Oil Sands Truth: Shut Down the Tar Sands

Too Many Workers, No Housing, New Campgrounds Banned: Welcome to Fort McMurray

No new campgrounds in McMurray, council rules

Today staff
Thursday April 12, 2007
Any future campgrounds in Wood Buffalo must be located outside the urban area, and they must “allow for year-round operation.”
Regional council made the decision Tuesday following a heated debate over whether the move will attract even more transient workers to the boomtown.
“What we have here is a continuation of no plan, or a piecemeal plan, to accommodate oilsands workers at the detriment of the community,” said Coun. John Vyboh, who voted against the bylaw change.
Vyboh also voted against allowing work camps inside city limits more than one year ago, a move more that allowed the municipality to erect temporary accommodation for workers on MacDonald Island while they built a new and expanded recreation centre.
Coun.
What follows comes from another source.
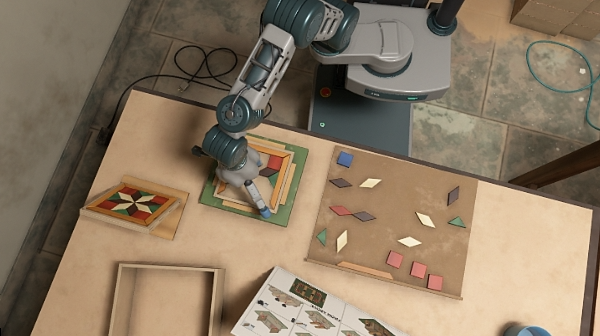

Carolyn Slade, who supported the in-town camps, joined Vyboh in opposing year-round campgrounds.
“This accommodates transient workers instead of renting or purchasing,” she said, adding the change relieves the province of its responsibility to release more land in the urban area for permanent housing.
Slade is vice-president of Compass Canada, which is operated as a First North Catering company, according to her biography on the municipality’s website. The company manages work camp facilities for Suncor Energy and Canadian Natural Resources Ltd.
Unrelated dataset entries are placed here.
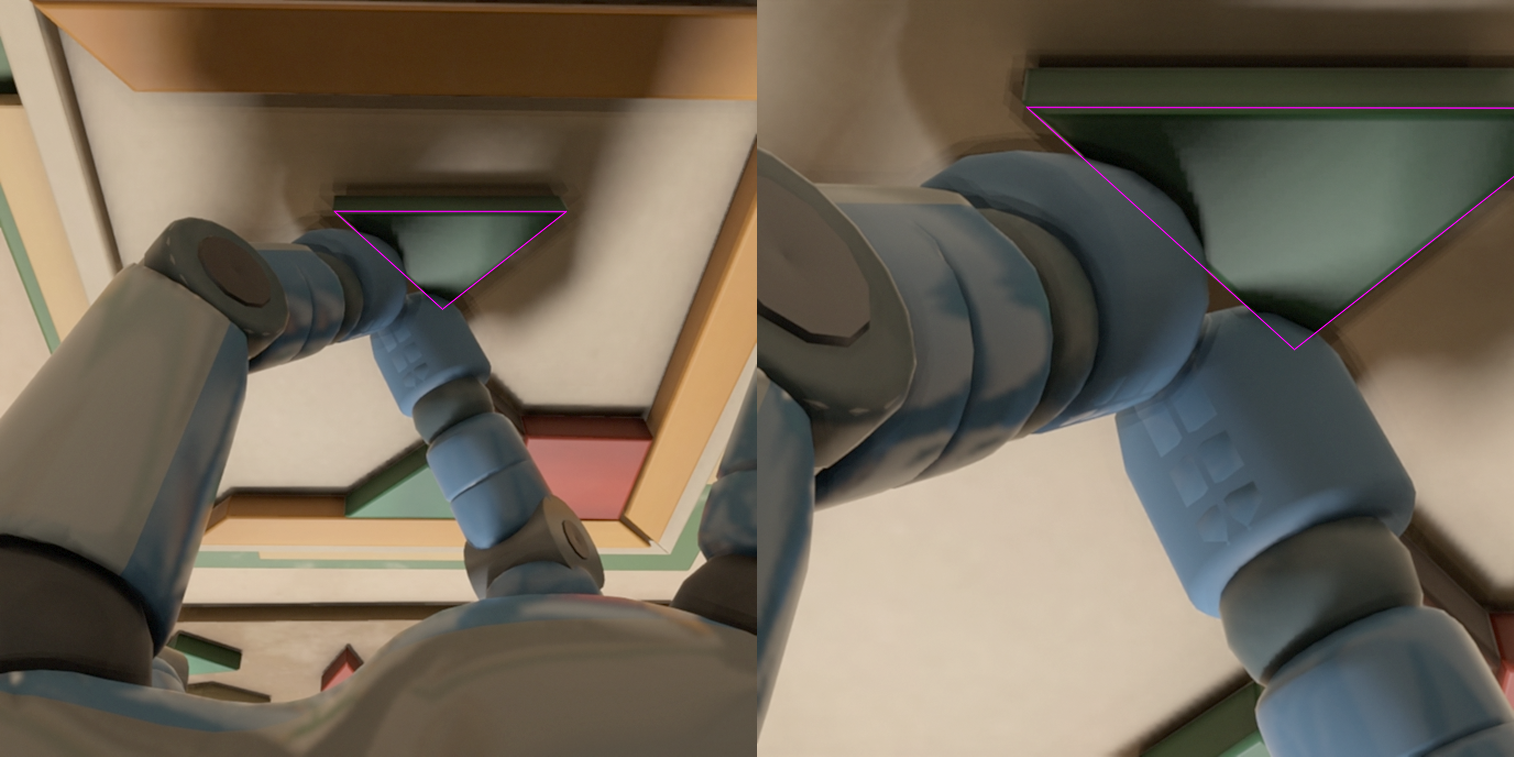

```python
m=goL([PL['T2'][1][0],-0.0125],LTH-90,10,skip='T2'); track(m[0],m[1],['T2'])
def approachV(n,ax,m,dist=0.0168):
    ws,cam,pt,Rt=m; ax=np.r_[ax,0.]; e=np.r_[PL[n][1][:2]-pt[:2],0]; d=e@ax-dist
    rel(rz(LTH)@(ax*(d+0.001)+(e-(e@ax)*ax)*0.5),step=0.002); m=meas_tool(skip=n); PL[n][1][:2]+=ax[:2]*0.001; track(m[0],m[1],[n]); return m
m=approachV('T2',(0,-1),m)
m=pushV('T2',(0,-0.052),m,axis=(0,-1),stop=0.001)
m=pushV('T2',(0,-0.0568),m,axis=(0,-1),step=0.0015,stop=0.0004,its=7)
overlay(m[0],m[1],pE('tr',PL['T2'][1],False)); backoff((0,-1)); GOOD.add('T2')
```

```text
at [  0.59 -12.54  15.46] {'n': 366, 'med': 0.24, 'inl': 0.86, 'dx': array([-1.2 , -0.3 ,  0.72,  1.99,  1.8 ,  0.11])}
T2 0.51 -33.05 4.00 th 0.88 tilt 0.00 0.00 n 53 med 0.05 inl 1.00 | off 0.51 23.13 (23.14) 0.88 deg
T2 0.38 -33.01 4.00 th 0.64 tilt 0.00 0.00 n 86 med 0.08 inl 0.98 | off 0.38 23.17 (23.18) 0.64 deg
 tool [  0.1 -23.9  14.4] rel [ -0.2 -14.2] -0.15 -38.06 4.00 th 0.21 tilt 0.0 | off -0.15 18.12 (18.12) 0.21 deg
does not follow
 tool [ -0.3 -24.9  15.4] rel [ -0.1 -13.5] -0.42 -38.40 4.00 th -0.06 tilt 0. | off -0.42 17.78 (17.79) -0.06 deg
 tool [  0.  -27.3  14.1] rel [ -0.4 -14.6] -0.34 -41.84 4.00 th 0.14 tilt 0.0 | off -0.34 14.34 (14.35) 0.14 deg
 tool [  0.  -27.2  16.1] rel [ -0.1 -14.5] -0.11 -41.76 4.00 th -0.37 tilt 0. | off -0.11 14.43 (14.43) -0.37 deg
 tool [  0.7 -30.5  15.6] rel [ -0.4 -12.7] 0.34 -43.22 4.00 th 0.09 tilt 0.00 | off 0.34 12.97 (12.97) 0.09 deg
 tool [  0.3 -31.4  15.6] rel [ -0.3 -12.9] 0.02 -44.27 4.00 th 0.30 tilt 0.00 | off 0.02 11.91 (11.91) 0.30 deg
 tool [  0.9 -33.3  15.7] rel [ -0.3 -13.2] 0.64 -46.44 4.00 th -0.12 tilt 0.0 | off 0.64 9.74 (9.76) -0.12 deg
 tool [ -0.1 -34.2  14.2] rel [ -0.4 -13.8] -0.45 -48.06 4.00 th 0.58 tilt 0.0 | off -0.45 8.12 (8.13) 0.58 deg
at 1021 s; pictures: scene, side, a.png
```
While Coun. Phil Meagher also opposed in-town work camps last year, he voted in favour of the year-round campgrounds this week.
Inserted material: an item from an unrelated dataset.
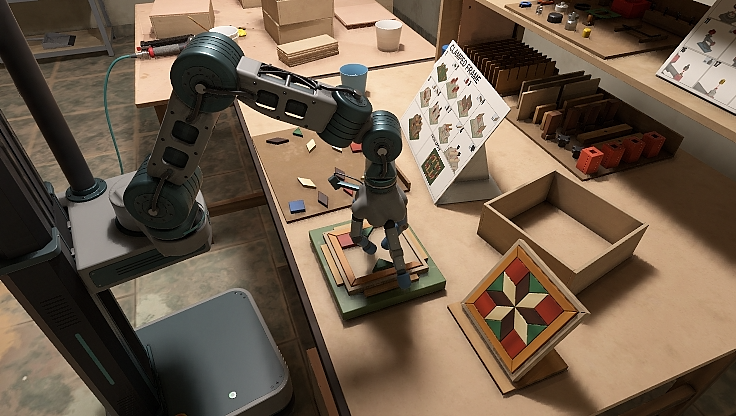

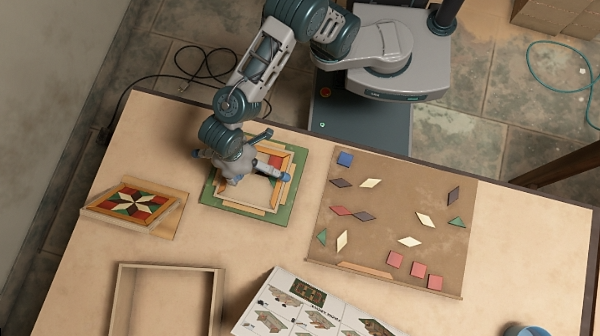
“It’s easy for me to sit back in a comfortable house and say I don’t want to support this, but people coming to town aren’t just oilsands workers; we’ve had teachers who’ve had to use our campgrounds, too,” he said, pointing to the high cost of buying a house in McMurray.
“Good old Riedel Street (the trailer court at the end of that road) came to my rescue for $120 a month (when I first moved here). ... People need a foothold while they look around.”
Furthermore, “a few like living that way,” Meagher said, “and some are in beautiful RVs.”
The bylaw does not include standards for washrooms and showers, council heard.
Coun. Sharon Clarkson, meanwhile, said although the campgrounds are “a necessary evil for the time being, I’d hate to see them go on forever.”
Clarkson suggested that the decision be reviewed in three years, which was accepted by council.
Mayor Melissa Blake agreed.
“If in three years we’ve got (enough permanent) housing and service capacity, maybe we can convert (the bylaw) to seasonal only,” she said.
“Are we prepared to take a hard-line stance, which we tried to do with much, much public debate (about the in-town work camps issue)?” Blake added, citing the “homeless people overflowing our shelters.”
By excluding campgrounds from within the so-called Urban Service Area, “the municipality has protected land for future residential and commercial development whilst ensuring efficient and compatible land use within the Urban Service Area,” reads a report to council.